Some of Apple’s reasoning seems a little tortuous:
For example, Mr. Jobs’s statement to a reporter that the price of an e-book sold by Apple “‘will be the same’” as the same e-book sold by Amazon for $9.99 (Dkt326.85) was most reasonably viewed as a reference to the MFN, but the district court assumed the worst—that it referenced a conspiracy (Dkt326.86)—even though Mr. Jobs died in 2011 and thus could not explain his statements.
The MFN was the element through which the price-fixing was imposed. It’s not possible to refer to the MFN without referring to the conspiracy.
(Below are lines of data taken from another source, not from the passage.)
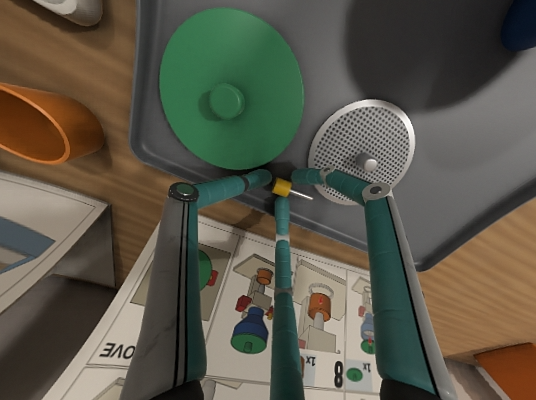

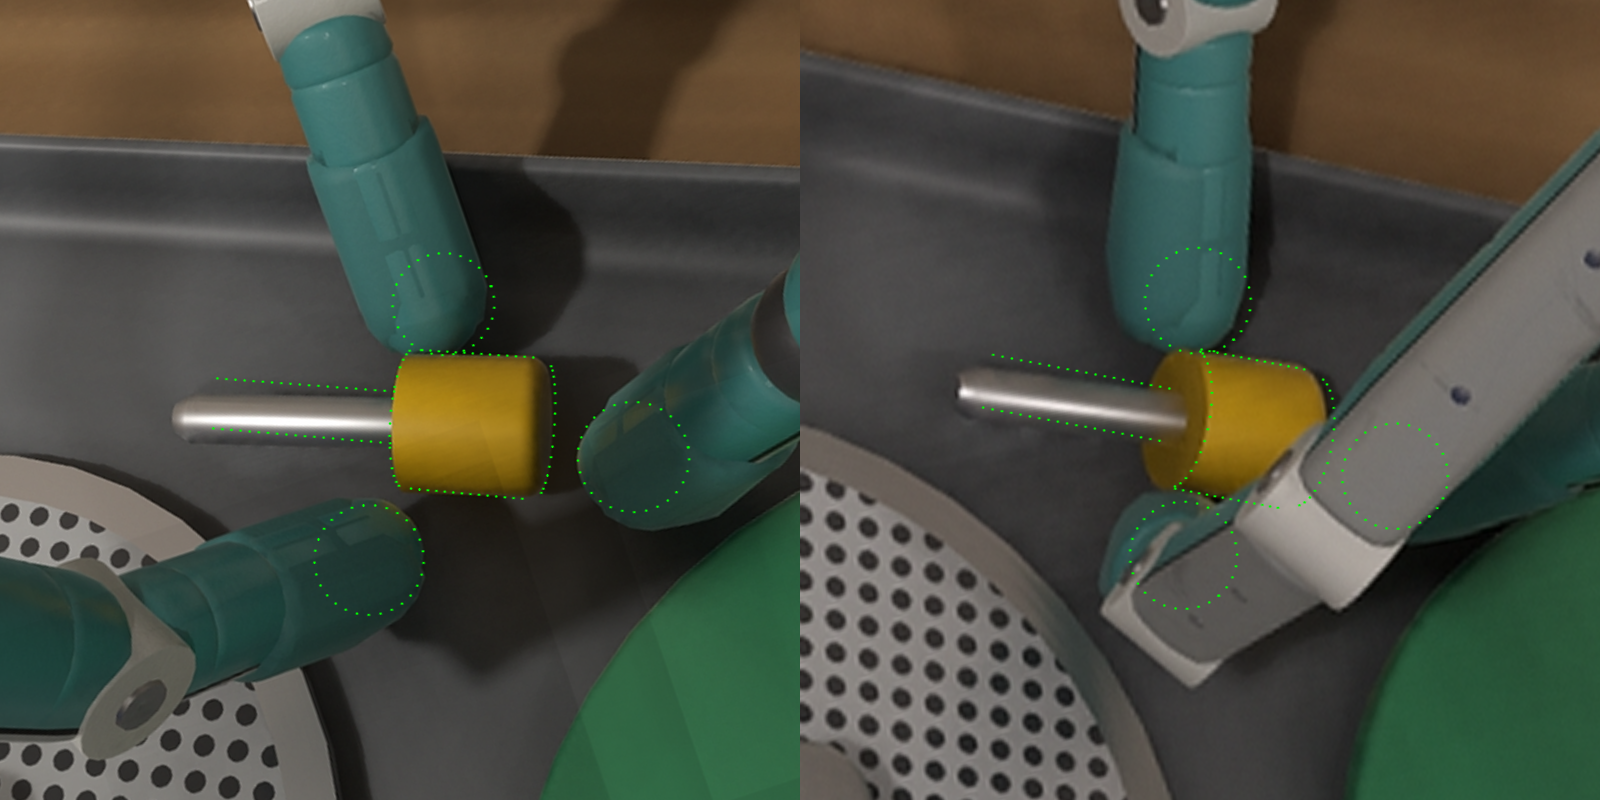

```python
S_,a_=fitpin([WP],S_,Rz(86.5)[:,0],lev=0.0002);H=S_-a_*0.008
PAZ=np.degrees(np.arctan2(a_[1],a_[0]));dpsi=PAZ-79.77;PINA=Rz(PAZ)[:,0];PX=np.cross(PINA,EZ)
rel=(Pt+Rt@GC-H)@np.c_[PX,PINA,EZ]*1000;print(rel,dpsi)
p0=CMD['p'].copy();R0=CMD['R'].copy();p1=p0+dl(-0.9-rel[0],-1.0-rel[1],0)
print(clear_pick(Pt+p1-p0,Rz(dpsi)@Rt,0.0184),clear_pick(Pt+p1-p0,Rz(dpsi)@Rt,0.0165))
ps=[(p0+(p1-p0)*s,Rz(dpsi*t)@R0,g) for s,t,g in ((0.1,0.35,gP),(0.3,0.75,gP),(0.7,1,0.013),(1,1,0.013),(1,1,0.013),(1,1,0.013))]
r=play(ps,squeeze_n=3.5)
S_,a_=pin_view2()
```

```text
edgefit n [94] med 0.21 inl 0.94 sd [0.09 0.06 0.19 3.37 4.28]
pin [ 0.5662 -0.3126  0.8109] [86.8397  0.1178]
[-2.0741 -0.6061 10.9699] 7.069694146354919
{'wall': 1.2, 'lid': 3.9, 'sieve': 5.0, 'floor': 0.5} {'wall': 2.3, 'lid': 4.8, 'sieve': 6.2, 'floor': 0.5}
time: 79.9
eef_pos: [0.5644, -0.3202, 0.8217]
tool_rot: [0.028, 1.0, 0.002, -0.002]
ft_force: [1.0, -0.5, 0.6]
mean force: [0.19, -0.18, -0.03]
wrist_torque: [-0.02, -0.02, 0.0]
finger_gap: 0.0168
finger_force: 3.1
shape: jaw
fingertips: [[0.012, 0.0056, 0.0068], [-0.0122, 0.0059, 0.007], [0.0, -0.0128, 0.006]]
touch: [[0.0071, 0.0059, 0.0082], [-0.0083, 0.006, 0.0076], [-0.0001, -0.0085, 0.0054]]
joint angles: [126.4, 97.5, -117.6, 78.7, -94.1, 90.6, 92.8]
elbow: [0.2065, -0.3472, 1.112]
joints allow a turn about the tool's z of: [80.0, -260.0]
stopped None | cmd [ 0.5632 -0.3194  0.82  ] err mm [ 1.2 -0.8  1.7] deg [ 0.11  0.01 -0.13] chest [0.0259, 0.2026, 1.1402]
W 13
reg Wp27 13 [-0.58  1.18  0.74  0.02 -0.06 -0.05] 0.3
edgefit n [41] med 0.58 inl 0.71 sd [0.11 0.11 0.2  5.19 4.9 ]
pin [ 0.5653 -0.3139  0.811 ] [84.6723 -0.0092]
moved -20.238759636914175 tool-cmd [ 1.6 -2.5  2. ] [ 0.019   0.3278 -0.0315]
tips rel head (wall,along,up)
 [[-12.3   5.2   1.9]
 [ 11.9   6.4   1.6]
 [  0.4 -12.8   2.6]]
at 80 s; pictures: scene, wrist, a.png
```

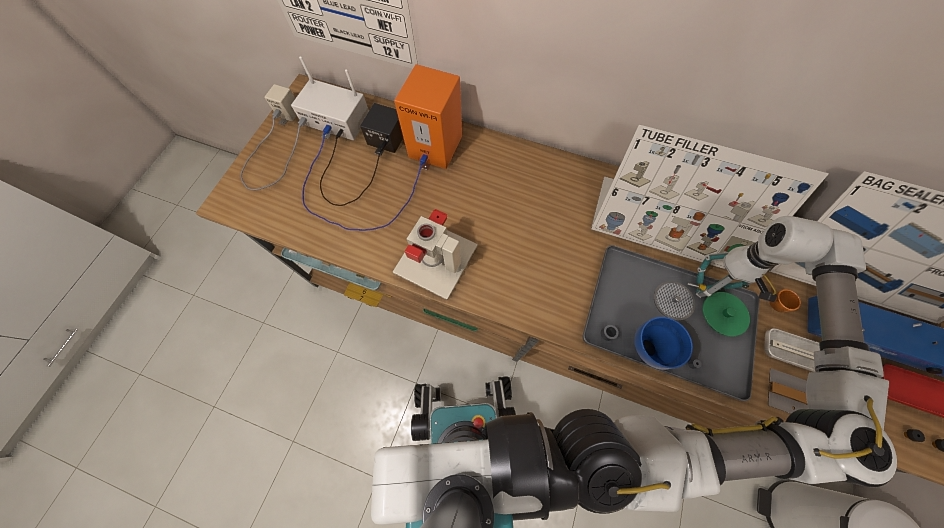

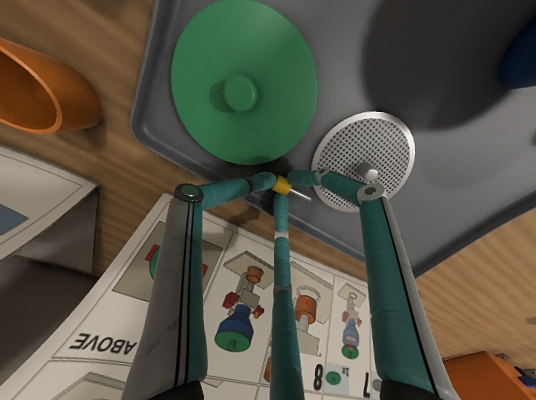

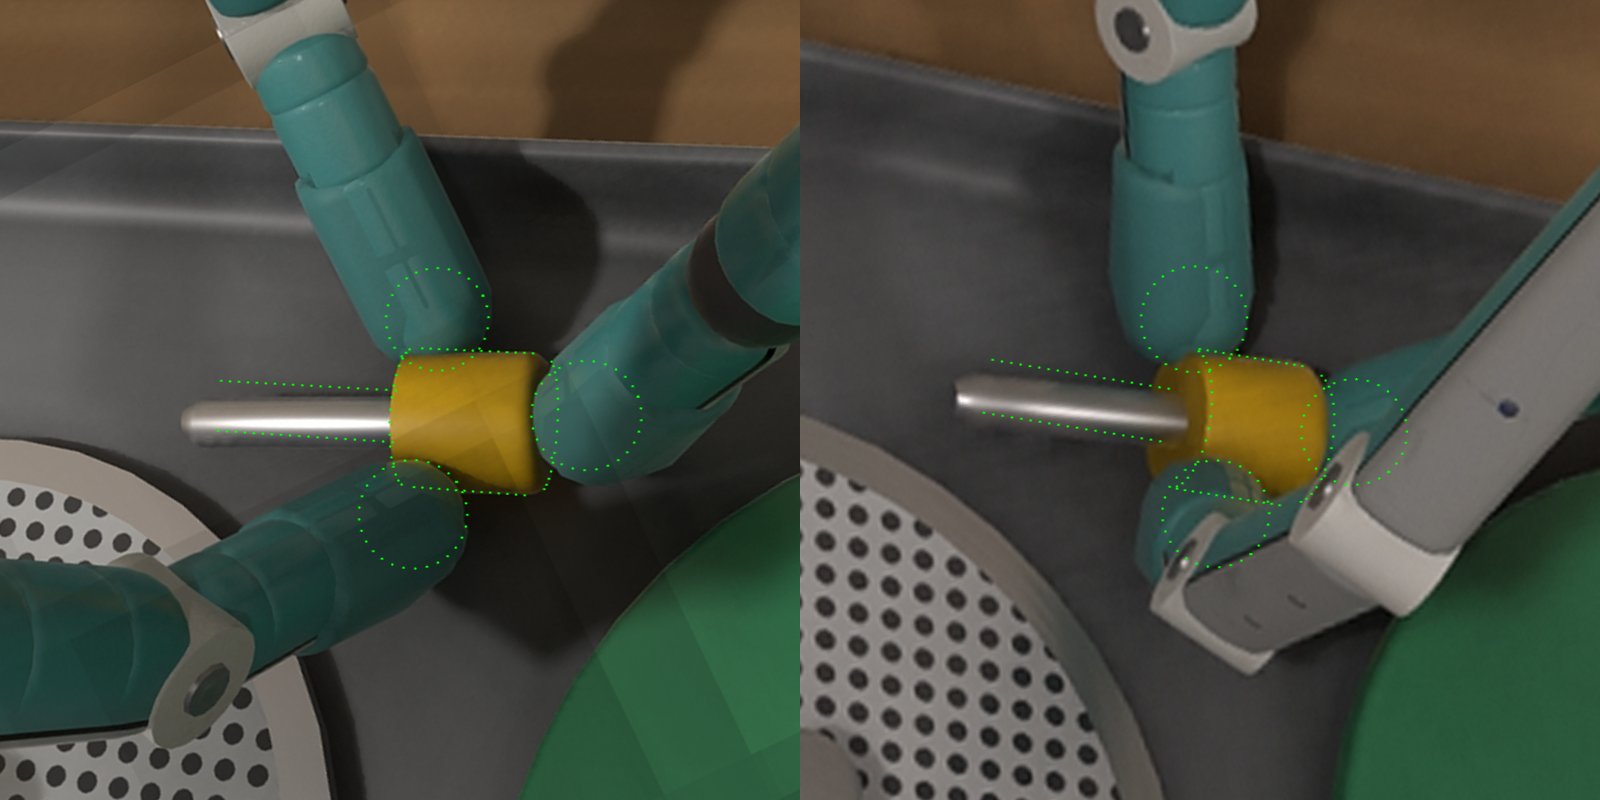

In any event, this is just the opening salvo of a much longer battle. Apple bends over backward to cast itself in the best possible light, which is what such a brief is for. We have yet to see the DoJ’s response. In any event, it won’t be over ‘til the fat appeals court panel sings, and even then we’ll likely have the Supreme Court to look forward to.
This is the same appeals court that effectively found nothing wrong with the anti-trust monitor’s job description in the recent appeal (they issued a “restriction” that basically echoed terms already written into the monitor’s job description to begin with). It remains to be seen how they look at the case overall.